« Nous pouvons le combattre dans les urnes » : identité politique et Covid-19 aux États-Unis

[English version below]

Le 10 mai 2020, les États-Unis ont pris la première place dans le classement mondial du nombre de cas de Covid-19. Quelques mois plus tôt, Donald Trump avait tenté de rassurer les Américains en affirmant que le virus aurait été sous contrôle pour Pâques. Puis il proclama que la pandémie serait finie à l’été car la chaleur tuerait le virus. Alors que j’écris ce billet, un nouveau président a été élu, et les vaccins nous font entr’apercevoir une lueur d’espoir. Sur CNN les présentateurs ont cessé de qualifier chaque jour qui passe comme le « pire jour » si on considère le nombre de cas de coronavirus. À la place, défile sur les écrans le nombre croissant des personnes vaccinées, côtoyant les images de fusillades de masse et celles de toujours plus d’hommes noirs abattus par la police. L’année dernière, les chaînes d’informations recommandaient de passer les fêtes de fin d’année pour ainsi dire en solitaire, faisant de Zoom ou Skype des outils d’adaptation des traditionnelles retrouvailles. La pandémie a augmenté la visibilité des cassures raciales, sociales et politiques dans le pays. Les États-Unis n’ont jamais eu de réponse cohérente qui aurait imposé un confinement national, contrairement à la France ou à la majorité des pays européens. Quelques États isolés ont appelé au port du masque obligatoire dans les espaces publics, mais treize États n’ont promulgué aucun décret sur le masque.  

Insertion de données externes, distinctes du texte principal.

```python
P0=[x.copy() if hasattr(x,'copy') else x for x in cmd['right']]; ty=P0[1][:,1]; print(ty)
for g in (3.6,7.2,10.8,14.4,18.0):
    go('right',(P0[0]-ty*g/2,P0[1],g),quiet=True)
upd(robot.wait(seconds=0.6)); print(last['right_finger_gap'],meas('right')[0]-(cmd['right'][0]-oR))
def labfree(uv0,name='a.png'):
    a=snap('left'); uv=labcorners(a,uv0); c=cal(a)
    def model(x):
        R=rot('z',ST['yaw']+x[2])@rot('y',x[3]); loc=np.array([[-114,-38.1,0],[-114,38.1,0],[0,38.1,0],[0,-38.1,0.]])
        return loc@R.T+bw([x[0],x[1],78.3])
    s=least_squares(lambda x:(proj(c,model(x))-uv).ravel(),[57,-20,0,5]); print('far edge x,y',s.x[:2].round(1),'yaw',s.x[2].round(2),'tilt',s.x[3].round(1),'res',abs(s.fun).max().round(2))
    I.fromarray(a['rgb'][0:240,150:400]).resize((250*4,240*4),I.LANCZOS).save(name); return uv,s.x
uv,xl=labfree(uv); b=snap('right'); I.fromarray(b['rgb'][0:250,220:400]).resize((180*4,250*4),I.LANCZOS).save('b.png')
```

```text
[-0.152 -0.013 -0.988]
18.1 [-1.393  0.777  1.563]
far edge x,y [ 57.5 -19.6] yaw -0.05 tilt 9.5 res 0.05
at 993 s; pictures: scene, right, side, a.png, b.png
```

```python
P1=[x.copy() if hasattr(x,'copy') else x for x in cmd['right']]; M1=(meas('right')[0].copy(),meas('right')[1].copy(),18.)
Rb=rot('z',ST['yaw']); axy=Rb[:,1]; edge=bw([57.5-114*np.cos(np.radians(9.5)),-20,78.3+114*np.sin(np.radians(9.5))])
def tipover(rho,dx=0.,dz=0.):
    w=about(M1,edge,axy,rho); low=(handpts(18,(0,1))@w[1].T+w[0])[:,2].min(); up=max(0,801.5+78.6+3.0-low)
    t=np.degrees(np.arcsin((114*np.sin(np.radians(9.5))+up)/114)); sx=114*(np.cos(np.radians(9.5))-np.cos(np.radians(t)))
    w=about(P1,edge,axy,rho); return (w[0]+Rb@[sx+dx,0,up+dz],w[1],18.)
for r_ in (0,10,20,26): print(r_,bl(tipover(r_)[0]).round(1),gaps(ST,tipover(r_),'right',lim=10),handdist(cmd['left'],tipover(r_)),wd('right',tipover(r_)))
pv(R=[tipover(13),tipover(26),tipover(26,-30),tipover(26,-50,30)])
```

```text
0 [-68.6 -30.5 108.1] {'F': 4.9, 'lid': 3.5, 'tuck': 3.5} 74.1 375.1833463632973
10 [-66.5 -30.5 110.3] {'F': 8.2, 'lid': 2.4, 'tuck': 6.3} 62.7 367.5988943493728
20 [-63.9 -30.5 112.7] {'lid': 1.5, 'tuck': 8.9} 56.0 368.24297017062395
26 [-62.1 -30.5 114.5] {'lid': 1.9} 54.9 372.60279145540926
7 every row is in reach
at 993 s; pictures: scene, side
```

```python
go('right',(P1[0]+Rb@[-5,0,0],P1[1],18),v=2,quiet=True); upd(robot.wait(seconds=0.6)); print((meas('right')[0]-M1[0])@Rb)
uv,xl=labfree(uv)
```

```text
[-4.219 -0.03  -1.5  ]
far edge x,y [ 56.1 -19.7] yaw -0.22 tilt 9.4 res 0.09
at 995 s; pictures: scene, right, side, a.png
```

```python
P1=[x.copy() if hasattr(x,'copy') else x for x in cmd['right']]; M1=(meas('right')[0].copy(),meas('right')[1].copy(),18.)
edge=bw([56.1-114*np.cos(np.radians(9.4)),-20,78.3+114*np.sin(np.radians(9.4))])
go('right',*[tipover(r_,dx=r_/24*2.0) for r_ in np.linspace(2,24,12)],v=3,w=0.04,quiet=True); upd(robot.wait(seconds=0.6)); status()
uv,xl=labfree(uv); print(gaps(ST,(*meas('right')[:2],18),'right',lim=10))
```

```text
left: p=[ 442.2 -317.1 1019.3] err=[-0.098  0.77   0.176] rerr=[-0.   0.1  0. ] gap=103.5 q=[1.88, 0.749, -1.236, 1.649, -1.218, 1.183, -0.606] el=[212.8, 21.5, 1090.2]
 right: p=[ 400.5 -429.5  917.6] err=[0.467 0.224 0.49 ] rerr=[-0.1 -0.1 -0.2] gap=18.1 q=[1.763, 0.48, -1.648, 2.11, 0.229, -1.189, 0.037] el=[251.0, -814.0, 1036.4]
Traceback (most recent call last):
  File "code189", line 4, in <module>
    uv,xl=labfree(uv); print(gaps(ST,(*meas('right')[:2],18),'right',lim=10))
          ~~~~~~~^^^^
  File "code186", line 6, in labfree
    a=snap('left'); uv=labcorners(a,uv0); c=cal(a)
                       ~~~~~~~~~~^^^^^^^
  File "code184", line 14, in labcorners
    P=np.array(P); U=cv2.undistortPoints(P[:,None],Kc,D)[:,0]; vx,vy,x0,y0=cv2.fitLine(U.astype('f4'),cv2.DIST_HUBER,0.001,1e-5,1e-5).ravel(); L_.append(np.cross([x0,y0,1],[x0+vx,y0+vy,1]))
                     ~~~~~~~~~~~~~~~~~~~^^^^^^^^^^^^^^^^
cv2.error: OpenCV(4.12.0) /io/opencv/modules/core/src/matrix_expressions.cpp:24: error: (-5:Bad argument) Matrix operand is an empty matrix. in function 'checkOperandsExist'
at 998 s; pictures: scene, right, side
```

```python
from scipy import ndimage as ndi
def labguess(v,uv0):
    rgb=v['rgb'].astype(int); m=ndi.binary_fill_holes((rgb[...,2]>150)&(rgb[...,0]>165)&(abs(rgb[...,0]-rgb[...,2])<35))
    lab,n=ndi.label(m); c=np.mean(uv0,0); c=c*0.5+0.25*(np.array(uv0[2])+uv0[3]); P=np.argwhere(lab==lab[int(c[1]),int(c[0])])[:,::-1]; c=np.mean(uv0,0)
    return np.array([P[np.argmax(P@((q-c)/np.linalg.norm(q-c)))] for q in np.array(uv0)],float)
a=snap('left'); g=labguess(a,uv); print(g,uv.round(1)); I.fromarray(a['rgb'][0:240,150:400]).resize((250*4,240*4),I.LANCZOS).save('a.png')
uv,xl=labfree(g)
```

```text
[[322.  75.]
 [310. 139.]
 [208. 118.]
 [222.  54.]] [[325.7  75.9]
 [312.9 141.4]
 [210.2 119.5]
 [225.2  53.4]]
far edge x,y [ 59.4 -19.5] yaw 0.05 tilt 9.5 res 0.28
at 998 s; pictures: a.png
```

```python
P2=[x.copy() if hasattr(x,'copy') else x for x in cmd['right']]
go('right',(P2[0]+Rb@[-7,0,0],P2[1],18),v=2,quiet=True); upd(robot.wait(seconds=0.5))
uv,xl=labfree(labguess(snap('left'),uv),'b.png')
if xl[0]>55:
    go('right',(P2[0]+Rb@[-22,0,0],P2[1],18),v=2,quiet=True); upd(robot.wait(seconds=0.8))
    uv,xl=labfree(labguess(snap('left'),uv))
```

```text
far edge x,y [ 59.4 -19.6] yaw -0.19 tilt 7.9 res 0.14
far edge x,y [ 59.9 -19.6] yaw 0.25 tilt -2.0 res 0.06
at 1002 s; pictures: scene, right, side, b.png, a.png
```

Basée aux États-Unis, je suis membre de l’équipe ANR CoMeSCoV. Ce programme de recherche réunit une équipe de scientifiques en sciences sociales menant un travail de terrain chargé d’examiner comment la pandémie et les réponses qui lui sont apportées impactent les sociétés de trois pays, les États-Unis, la France et l’Italie, et y sont modelées. Dans le cadre de ces travaux, de mai à août 2020, j’ai interviewé des personnels soignants, des individus diagnostiqués positifs au Covid-19 et des « mobilisateurs communautaires » au sujet de leurs expériences de la pandémie aux États-Unis. Notre équipe de recherche a identifié des différences majeures entre ces trois pays, en particulier en ce qui concerne la réponse et le deuil collectifs observés en Italie et en France, qui contrastent avec les conceptions individualistes de l’identité politique et sociale aux États-Unis.

Gainesville, la ville où je réside en Floride, est une petite ville universitaire où les candidats démocrates remportent généralement les élections. L’État n’a pas rendu obligatoire le port du masque et a même interdit aux villes de sanctionner par des amendes l’absence du port de masque. À Gainesville, on voit cependant des personnes porter le masque, tant par choix personnel qu’en raison des mesures prises localement. En périphérie de la ville, se trouvent des zones rurales, plus conservatrices, où le port du masque est perçu différemment. « Masque = oppression. Mon corps, mon choix », peut-on lire sur des panneaux plantés au bord des routes.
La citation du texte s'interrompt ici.